A — Areas. Ongoing responsibilities with no end date. Standards to maintain rather than outcomes to achieve. "Health." "Finances." "Team management." Areas are forever.
R — Resources. Topics of interest, reference material. Neutral until needed. "Productivity." "Machine learning." Anything you want to refer back to but is not active.
A — Archives. Inactive everything-else. Completed projects. Resources you no longer find relevant. Searchable but not visually present.
That's it. Four buckets. Every note lives in exactly one.

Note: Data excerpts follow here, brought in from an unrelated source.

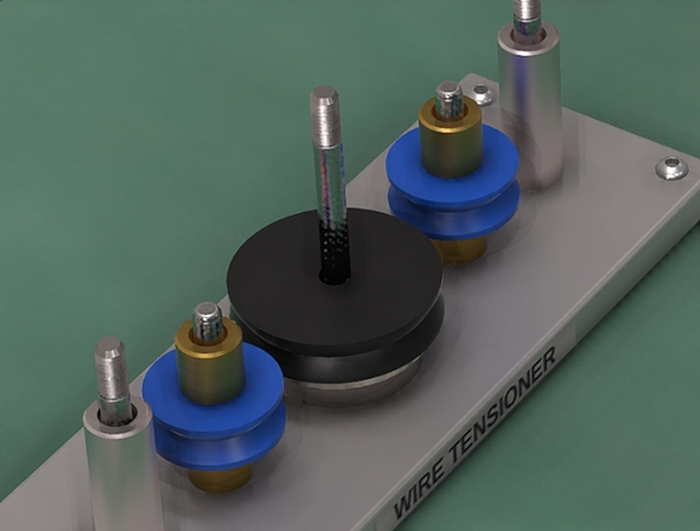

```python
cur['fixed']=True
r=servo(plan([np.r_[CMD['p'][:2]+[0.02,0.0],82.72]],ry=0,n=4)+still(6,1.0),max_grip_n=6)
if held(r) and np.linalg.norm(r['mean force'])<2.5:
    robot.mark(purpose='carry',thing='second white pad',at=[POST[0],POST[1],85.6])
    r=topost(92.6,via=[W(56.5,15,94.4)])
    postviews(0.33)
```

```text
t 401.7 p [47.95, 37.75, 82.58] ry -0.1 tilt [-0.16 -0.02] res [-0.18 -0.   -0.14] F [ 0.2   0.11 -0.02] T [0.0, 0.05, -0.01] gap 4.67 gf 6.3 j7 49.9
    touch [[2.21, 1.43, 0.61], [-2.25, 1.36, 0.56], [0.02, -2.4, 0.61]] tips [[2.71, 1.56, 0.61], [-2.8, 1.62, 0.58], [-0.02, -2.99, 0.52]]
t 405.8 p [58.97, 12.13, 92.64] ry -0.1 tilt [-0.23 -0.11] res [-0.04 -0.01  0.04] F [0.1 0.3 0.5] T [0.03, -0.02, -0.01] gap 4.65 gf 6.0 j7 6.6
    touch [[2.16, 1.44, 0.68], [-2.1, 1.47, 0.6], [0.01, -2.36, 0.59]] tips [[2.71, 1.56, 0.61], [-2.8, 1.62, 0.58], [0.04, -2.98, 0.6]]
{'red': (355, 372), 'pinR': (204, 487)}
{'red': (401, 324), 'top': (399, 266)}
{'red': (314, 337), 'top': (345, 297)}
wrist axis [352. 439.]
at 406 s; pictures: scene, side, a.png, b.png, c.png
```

Why Action Distance Beats Topic
A note about "exercise" could go in:
- Projects if you are training for a marathon
- Areas if it is part of your ongoing health practice
- Resources if you are interested in exercise science generally
- Archives if you used to run but no longer do
Notice that the topic ("exercise") did not tell you where the note belongs. The action distance did. That decision is fast because it depends on your current life, not on a remembered taxonomy.
Compare to the folder tree: "I think it was under Work, or maybe Personal, definitely 2024..." Twenty checks, mostly failing.
The Critical Move: Projects Drive Everything

The hidden insight in PARA is that Projects are the most-active bucket and should drive your daily attention. Areas are slower-moving. Resources are passive. Archives are inactive.
Your daily workflow should mostly see Projects. Areas show up weekly for review. Resources show up when you need them. Archives almost never show up.
The Project Migration Pattern

When a project completes:
- Reusable assets (templates, frameworks) move to Resources.
- Standards that emerged move to relevant Areas.
- The remaining specifics move to Archives.
After migration, Projects contains only active work. This keeps the active workspace small.
What People Get Wrong
1. Too many projects. Aspirations as projects ("write a book") instead of bounded outcomes ("complete first draft of chapter 1 by Feb 15"). 2. Confusing Areas and Projects. "Get healthier" is an Area. "Run a half-marathon by May" is a Project. 3. Resources as dumping ground. Be selective. If you wouldn't deliberately re-read this in a year, archive it.
What TaskCoach.AI Does With This
The Spaces feature is PARA's "Projects" bucket as a first-class concept. Each Space is a project container — goals, tasks, calendar, focus sessions, notes specific to that project.
Habits sit in the "Areas" layer — ongoing standards rather than time-bounded outcomes. The Notes system supports the Resources layer with its second-brain knowledge graph. The Archive function moves completed Spaces aside.
The architecture mirrors PARA on purpose.
The Bottom Line
Four buckets. Action distance, not topic.
Projects = time-bounded outcomes. Areas = ongoing standards. Resources = topics of interest. Archives = inactive everything-else.
If your notes are a graveyard, the topic-tree was the problem. Re-categorize by action distance and the graveyard becomes a library.